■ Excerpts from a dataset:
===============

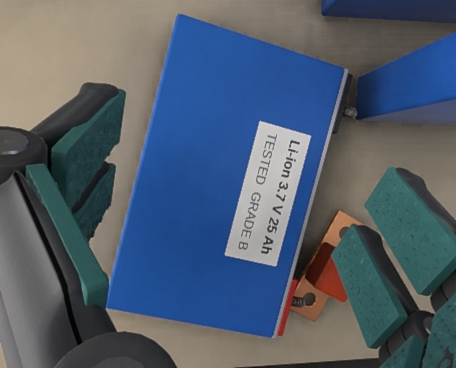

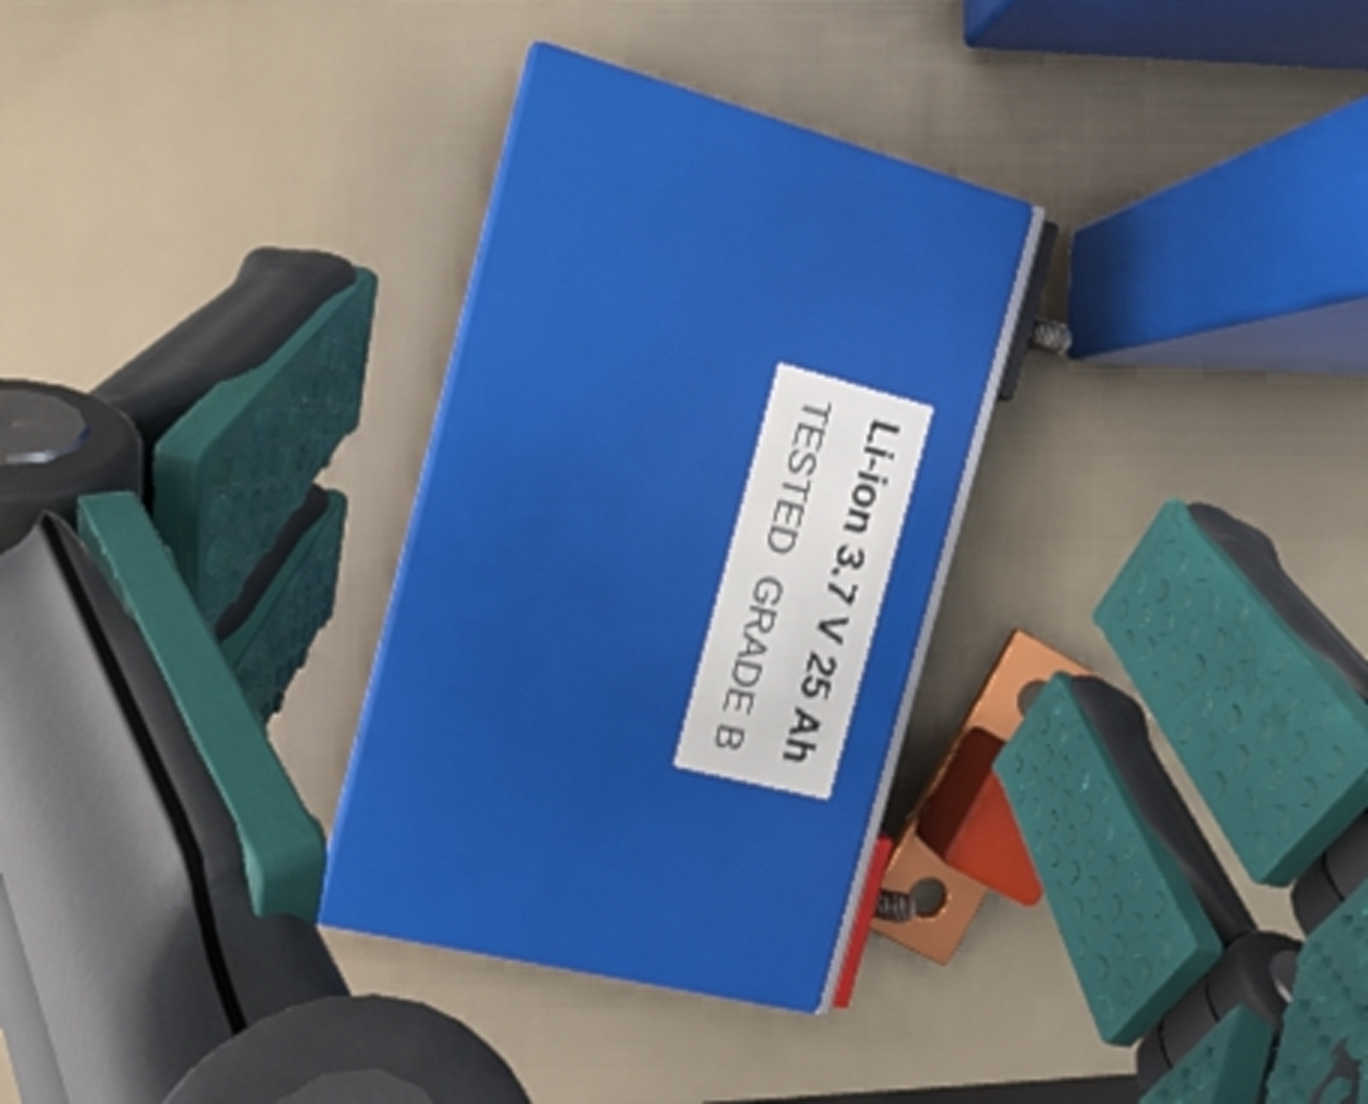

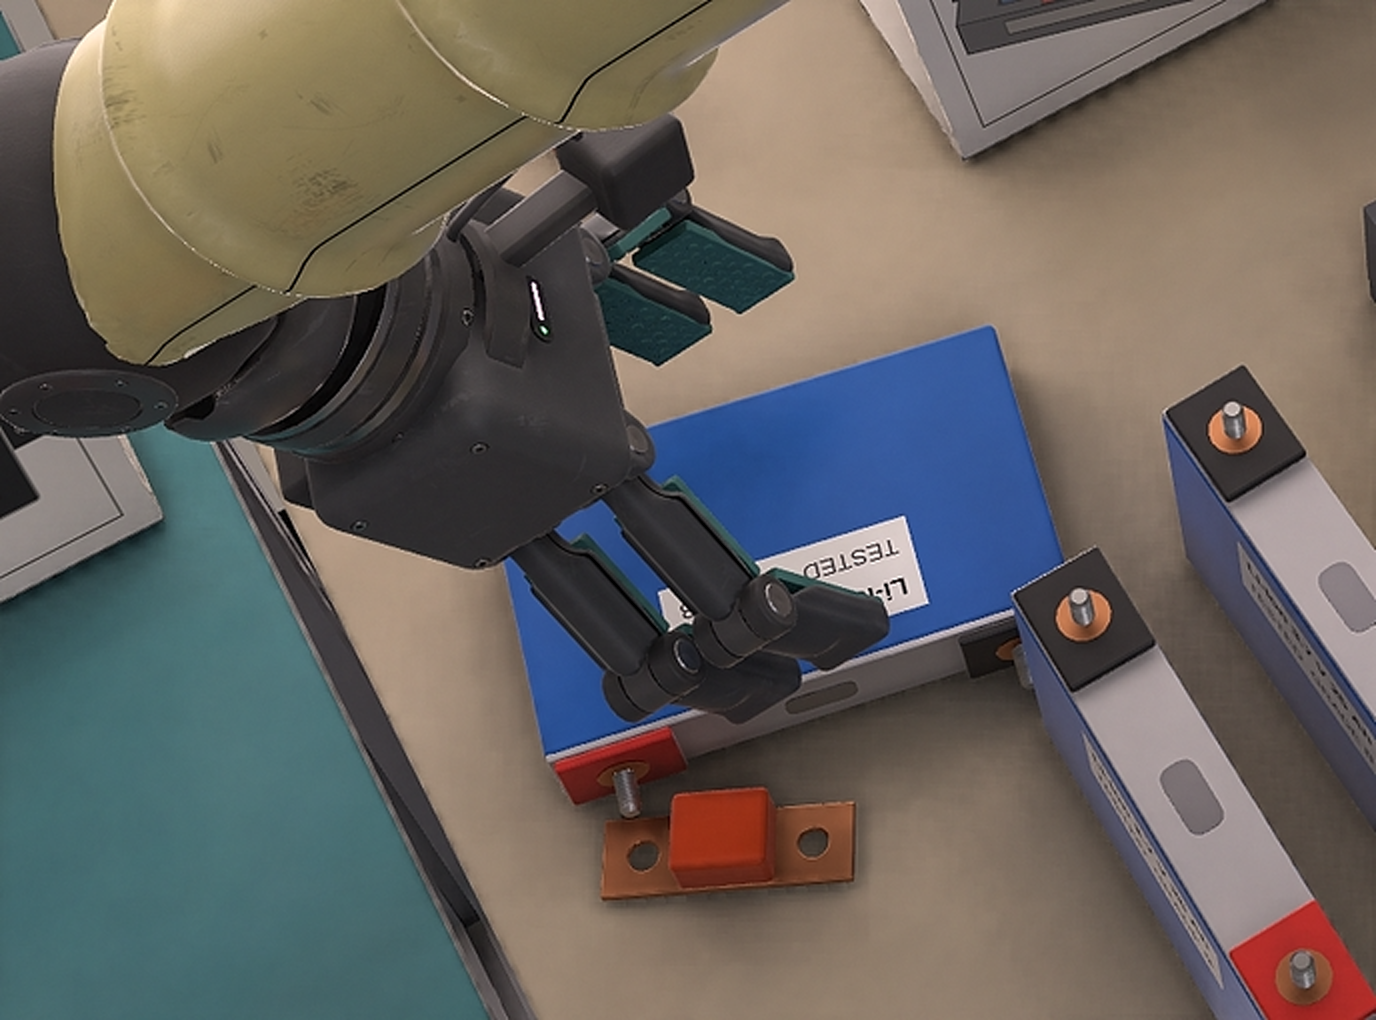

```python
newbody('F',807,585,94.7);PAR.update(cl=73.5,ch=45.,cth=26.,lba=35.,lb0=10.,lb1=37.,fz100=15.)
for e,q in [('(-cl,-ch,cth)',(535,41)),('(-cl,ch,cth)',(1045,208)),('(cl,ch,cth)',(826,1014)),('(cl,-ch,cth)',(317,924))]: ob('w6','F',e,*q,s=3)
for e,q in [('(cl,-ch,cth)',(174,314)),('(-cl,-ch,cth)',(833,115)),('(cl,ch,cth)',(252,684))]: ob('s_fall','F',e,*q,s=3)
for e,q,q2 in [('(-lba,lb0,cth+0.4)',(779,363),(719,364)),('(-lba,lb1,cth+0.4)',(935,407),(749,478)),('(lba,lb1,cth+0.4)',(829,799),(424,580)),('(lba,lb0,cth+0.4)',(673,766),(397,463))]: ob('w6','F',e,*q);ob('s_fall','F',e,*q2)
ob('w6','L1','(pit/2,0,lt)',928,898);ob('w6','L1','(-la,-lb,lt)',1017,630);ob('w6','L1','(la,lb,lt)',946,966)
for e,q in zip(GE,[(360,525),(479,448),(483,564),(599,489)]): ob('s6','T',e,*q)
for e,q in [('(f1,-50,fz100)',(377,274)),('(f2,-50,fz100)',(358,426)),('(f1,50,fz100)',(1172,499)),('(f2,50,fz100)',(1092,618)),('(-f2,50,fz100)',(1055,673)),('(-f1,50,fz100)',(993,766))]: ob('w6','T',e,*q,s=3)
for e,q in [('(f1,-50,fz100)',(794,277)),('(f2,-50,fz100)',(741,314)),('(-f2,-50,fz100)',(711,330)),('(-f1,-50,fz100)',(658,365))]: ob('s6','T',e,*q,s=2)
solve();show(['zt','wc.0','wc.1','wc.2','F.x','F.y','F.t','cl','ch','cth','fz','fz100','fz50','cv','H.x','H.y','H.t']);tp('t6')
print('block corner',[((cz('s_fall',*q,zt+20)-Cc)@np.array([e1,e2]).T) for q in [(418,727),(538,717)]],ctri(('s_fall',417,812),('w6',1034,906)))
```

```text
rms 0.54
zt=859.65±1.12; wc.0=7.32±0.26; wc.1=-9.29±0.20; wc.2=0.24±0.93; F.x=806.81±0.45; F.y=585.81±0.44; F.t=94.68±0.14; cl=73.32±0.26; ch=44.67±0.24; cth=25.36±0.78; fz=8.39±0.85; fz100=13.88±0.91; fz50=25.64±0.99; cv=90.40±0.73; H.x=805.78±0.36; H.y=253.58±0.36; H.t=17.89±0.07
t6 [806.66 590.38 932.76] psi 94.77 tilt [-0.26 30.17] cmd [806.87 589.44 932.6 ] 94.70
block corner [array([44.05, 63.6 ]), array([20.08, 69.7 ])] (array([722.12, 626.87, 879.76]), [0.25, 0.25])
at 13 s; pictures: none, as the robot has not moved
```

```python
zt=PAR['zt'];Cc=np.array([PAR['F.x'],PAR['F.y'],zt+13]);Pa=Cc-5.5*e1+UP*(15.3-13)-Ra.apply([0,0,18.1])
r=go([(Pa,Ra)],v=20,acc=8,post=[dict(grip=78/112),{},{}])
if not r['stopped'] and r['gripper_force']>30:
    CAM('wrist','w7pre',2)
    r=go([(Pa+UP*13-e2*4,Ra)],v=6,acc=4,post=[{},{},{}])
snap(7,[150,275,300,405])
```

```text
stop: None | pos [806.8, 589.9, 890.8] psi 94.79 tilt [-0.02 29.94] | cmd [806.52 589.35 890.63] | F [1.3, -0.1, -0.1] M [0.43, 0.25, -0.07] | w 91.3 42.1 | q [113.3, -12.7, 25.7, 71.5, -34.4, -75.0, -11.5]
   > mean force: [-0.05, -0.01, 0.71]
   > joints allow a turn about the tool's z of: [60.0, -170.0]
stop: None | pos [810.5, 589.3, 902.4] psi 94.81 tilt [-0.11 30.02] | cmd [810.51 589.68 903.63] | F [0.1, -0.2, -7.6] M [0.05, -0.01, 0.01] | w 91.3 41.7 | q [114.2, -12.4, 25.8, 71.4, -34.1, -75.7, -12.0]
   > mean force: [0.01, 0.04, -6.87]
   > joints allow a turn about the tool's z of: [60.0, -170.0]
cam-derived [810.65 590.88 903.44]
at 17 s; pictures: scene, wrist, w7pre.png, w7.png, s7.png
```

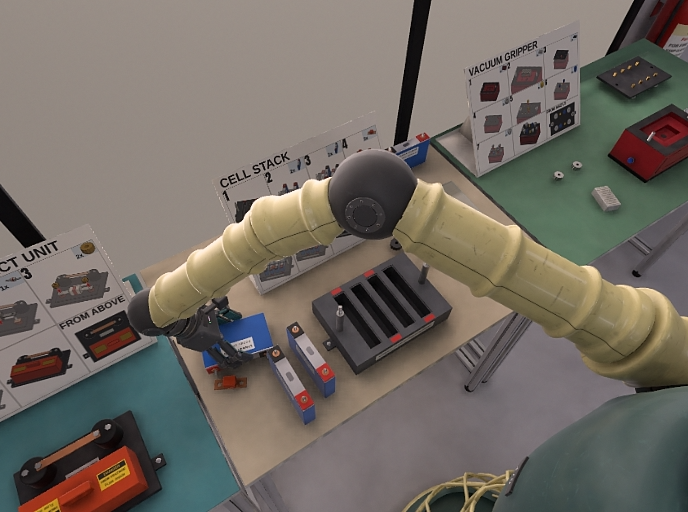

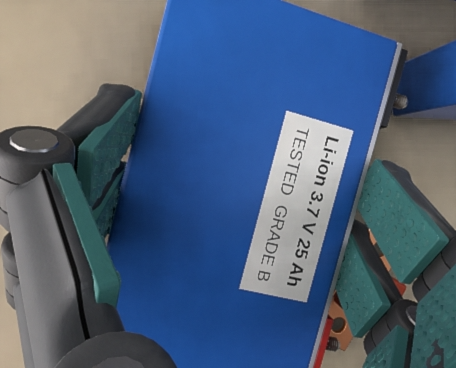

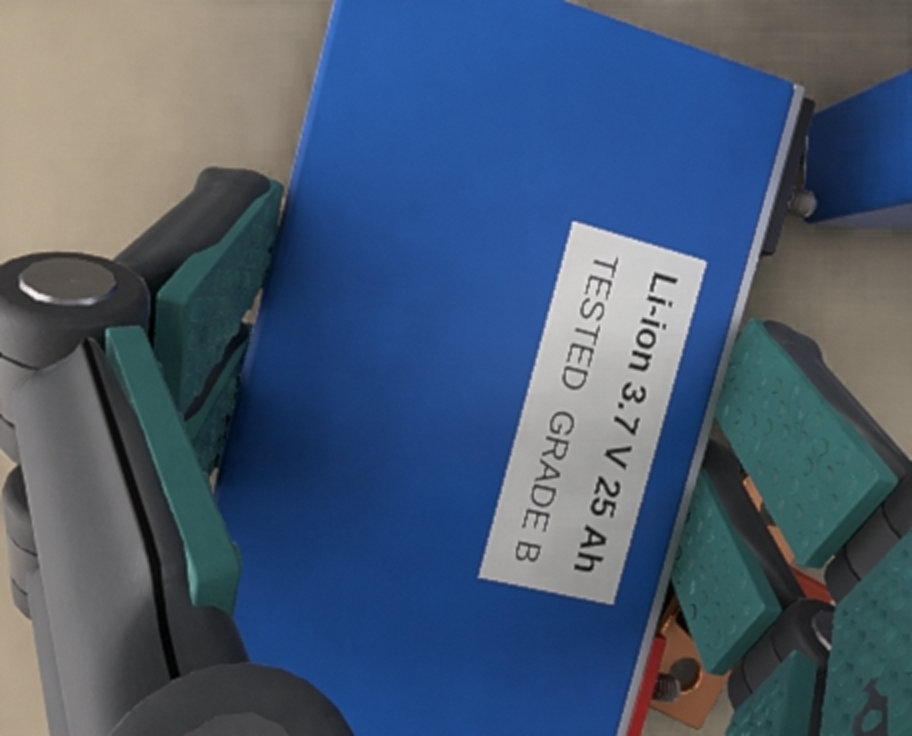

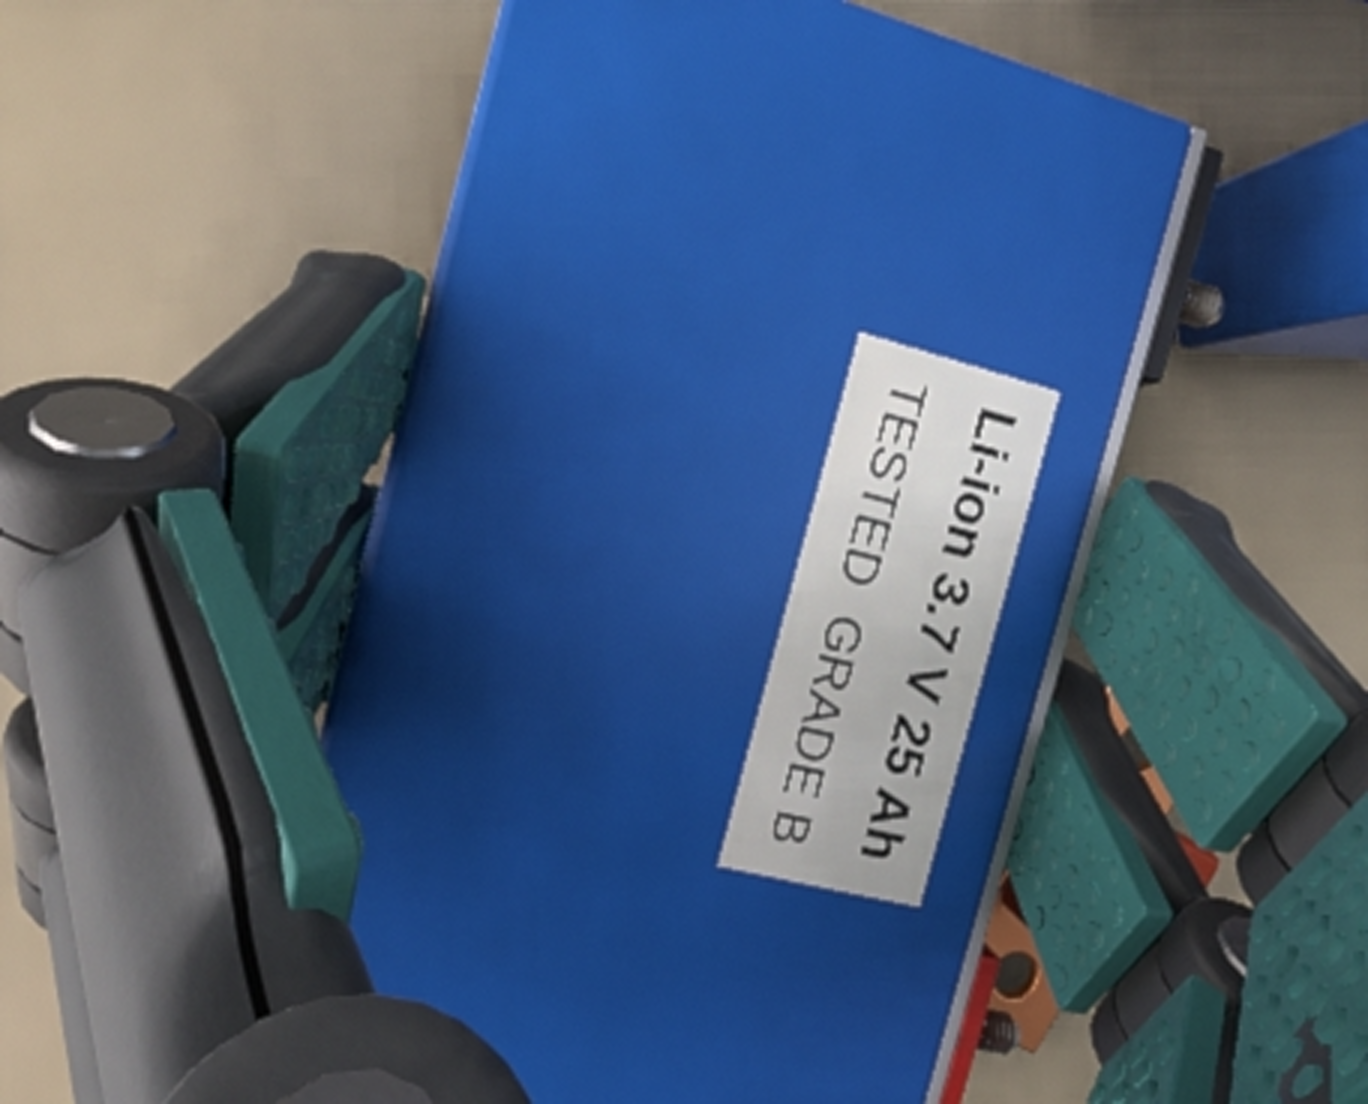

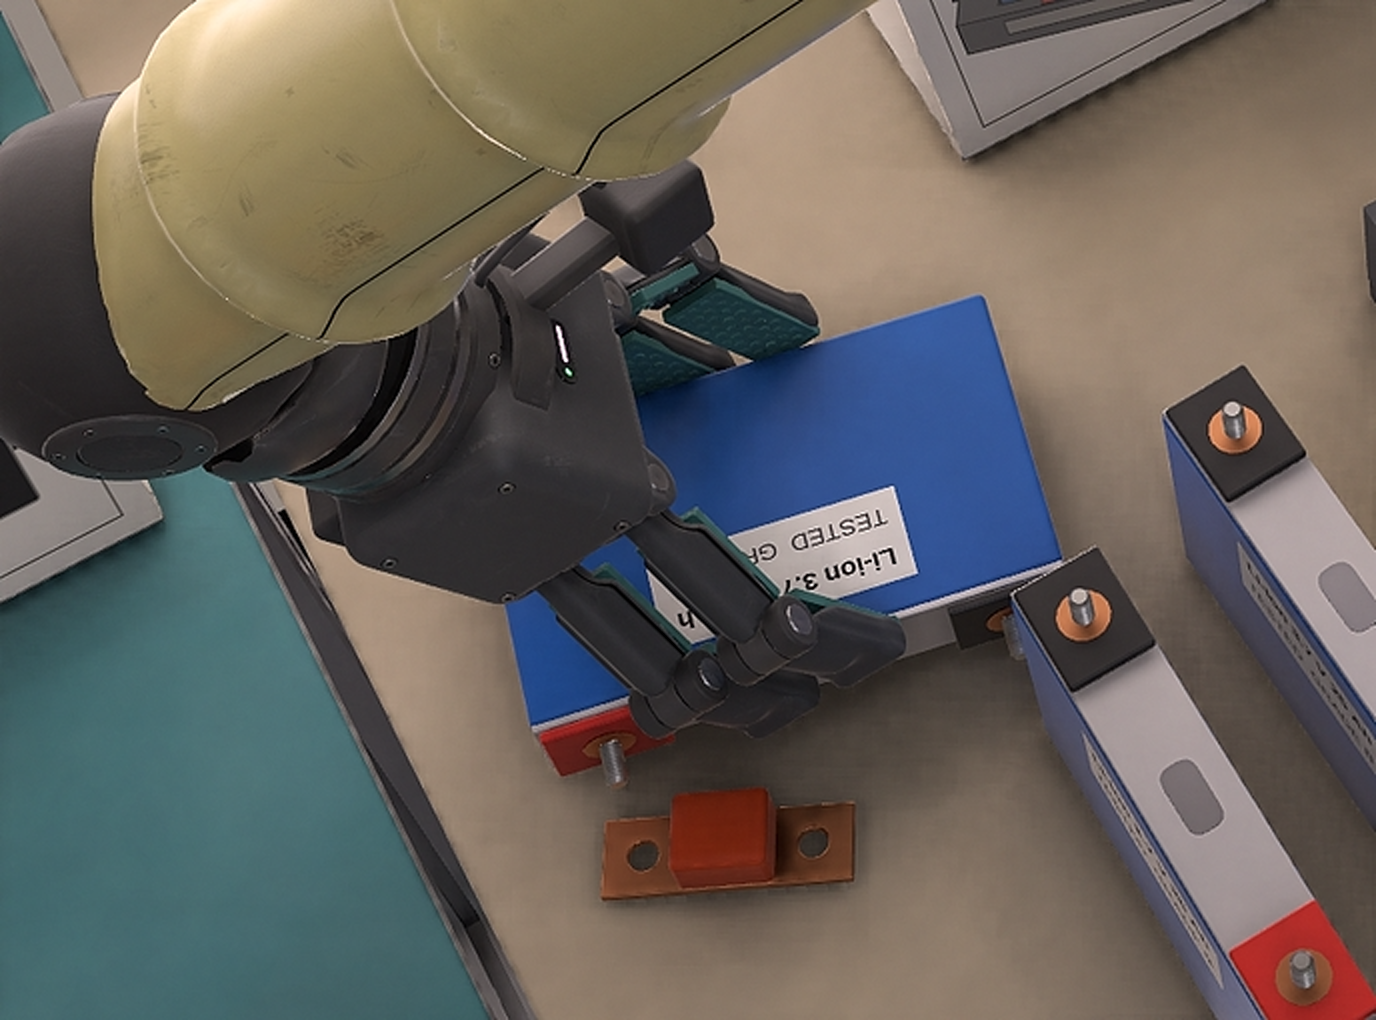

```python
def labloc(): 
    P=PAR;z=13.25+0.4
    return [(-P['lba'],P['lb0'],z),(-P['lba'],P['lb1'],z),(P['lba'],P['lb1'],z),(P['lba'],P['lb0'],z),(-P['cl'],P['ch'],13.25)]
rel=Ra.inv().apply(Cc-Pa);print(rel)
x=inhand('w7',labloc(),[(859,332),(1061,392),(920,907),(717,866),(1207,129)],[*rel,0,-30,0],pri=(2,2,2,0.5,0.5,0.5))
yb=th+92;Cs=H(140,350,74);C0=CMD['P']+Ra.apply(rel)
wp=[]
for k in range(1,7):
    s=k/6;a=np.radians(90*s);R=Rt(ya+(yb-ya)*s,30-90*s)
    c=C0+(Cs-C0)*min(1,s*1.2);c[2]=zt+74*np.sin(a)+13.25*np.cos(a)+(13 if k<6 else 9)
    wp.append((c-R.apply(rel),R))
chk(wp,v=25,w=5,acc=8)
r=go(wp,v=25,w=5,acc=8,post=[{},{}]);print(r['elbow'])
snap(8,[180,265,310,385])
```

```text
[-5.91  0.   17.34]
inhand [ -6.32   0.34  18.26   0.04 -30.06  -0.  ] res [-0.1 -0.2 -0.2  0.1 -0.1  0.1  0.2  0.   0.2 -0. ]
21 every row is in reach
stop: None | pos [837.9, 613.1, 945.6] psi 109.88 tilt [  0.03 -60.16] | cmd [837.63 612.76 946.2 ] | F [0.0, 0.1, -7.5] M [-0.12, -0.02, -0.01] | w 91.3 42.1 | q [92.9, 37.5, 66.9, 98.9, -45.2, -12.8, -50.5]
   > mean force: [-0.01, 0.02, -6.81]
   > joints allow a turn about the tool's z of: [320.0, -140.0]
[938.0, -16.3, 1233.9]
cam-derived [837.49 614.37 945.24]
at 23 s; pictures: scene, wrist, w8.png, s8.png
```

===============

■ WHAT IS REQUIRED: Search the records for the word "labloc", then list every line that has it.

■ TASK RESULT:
def labloc(): 
x=inhand('w7',labloc(),[(859,332),(1061,392),(920,907),(717,866),(1207,129)],[*rel,0,-30,0],pri=(2,2,2,0.5,0.5,0.5))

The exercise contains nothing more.